Re: Need T100 Brake Advice #295149 07/31/03 04:27 PM
Anonymous
Unregistered

Re: Need T100 Brake Advice #295150 07/31/03 07:13 PM
Joined: Feb 2000
Posts: 4,160
ErikB Offline
Toyota Moderator
Autozone and other auto parts stores do NOT sell OEM pads. OEM pads are from the OEM- Toyota.

I would highly recommend Toyota pads as well. They are about the best you can buy for your truck.

Replacing them is nearly as easy as changing a tire, however if your rotors are glazed, they probably need to be turned.

Check the T100 FAQ for discount Toyota parts sources.
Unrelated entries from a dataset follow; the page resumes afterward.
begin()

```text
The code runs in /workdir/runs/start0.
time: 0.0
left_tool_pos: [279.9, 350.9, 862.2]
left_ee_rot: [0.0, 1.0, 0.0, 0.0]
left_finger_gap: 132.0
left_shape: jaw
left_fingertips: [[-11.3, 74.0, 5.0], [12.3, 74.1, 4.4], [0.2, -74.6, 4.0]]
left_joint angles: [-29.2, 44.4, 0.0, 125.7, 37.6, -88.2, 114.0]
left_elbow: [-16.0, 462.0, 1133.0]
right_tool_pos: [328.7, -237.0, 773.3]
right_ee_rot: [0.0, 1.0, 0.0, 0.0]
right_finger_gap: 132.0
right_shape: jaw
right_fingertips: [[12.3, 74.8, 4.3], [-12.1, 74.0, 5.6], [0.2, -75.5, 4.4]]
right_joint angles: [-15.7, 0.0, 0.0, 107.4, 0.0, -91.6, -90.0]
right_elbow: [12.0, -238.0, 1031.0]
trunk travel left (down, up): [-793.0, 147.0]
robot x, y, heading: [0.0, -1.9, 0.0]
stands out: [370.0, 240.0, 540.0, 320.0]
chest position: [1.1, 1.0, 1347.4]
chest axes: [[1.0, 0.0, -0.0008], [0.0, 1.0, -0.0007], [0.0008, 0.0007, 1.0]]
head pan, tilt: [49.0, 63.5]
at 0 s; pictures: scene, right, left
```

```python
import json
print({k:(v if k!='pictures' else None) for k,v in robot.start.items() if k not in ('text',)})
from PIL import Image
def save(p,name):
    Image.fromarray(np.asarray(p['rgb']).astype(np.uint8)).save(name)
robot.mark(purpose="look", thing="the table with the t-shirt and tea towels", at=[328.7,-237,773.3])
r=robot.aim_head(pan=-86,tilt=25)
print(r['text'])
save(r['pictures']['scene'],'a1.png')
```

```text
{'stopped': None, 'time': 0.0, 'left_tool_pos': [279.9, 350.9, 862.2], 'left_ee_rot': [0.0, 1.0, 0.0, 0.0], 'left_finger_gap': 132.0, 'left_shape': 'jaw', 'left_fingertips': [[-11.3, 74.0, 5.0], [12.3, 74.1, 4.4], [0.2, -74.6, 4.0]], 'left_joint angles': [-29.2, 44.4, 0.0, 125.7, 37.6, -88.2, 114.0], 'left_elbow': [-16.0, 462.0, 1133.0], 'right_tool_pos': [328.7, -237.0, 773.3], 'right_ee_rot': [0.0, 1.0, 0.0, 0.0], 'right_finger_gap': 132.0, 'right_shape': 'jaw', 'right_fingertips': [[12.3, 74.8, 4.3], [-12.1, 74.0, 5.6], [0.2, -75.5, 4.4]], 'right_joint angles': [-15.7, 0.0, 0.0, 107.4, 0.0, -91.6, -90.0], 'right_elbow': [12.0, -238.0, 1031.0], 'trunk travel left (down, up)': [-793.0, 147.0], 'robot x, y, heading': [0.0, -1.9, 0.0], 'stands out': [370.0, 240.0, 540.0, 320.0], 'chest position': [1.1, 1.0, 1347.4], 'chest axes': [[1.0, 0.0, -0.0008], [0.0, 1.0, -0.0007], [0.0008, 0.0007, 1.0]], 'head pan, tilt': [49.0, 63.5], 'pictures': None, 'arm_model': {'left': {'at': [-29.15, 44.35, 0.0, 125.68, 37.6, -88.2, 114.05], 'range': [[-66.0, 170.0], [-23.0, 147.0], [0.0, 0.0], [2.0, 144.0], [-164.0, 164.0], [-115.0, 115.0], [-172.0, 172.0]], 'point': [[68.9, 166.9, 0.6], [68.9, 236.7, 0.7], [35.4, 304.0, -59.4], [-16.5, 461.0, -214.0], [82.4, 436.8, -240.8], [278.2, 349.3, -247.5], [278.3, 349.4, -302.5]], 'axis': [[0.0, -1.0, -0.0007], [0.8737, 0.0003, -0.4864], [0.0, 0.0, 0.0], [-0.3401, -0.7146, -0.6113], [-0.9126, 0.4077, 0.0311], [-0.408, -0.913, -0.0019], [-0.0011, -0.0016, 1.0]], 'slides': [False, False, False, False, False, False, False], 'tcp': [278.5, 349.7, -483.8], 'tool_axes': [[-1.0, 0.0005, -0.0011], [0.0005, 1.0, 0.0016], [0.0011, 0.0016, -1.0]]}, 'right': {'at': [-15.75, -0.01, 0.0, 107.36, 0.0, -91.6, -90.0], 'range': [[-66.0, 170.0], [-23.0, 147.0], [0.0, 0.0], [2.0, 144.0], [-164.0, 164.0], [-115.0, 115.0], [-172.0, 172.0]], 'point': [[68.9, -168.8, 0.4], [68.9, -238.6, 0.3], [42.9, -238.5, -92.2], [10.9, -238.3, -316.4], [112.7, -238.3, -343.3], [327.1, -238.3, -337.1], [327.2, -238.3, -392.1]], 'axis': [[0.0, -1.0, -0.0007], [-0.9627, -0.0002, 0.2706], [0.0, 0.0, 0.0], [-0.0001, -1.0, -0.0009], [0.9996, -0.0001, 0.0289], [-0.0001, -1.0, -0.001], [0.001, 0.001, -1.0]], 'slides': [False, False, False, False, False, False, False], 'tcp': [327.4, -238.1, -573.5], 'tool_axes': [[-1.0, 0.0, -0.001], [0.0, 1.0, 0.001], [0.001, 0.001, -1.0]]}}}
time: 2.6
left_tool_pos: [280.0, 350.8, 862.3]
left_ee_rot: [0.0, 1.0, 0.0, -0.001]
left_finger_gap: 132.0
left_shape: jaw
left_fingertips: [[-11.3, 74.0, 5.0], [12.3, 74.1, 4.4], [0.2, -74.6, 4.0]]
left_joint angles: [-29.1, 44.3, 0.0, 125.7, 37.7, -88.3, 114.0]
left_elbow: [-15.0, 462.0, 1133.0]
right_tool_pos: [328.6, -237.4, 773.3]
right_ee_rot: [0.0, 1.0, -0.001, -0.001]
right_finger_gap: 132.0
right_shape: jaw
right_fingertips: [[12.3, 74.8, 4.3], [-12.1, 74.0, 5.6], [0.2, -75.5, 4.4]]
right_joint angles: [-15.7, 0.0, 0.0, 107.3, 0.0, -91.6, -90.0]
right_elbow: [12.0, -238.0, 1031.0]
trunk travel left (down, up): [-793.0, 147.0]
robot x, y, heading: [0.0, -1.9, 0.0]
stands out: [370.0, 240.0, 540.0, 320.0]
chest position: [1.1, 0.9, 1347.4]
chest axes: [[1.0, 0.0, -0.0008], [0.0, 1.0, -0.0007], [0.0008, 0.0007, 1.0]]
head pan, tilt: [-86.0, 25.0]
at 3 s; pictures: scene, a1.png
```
Last edited by ErikB; 07/31/03 07:23 PM.

'97 4Runner, '06 F350, '86 4Runner, '05 WR450
http://home.4x4wire.com/erik
Re: Need T100 Brake Advice #295151 07/31/03 08:13 PM
Joined: Nov 2002
Posts: 459
A
airrikk17 Offline
Mudrunner
youll probably be in need of new rotors now too . the squeling was probably because who ever did you pad replacemnt before didnt put the anti sqeuling thing back behind the pads when they were replaced. that with a little spot of grease to hold them in place . i almost didnt putthem in when i did my new brakes because they new pads didnt come with them , and they werent oem pads . but i slipped them in atthe last minute , my only problem was ,my rotors were so warped that i had to cut so much off that they warped again within a month . now i bought some slotted rotors which are sitting in my bedroom waiting for me to put them on , hopefully ill get to it tomorrow.

airrikk17


'07 toyota fj crusier, with a bunch of goodies
84' jeep cj-7 , current offroad only project
Re: Need T100 Brake Advice [Re: airrikk17] #295152 07/31/03 09:09 PM
Joined: Dec 2002
Posts: 924
Kookadala Offline
Rock Warrior
I just replaced the rotors on my 96 T, so if you are interested in purchasing my original rotors I would be happy to sell them. They do need to be turned but have never been done before so plenty of meat left. They actually look and feel pretty smooth except for one spot so you might even be able to get off without turning them, but that is not the recommended way to do it. Send me a PM if interested and we can talk price.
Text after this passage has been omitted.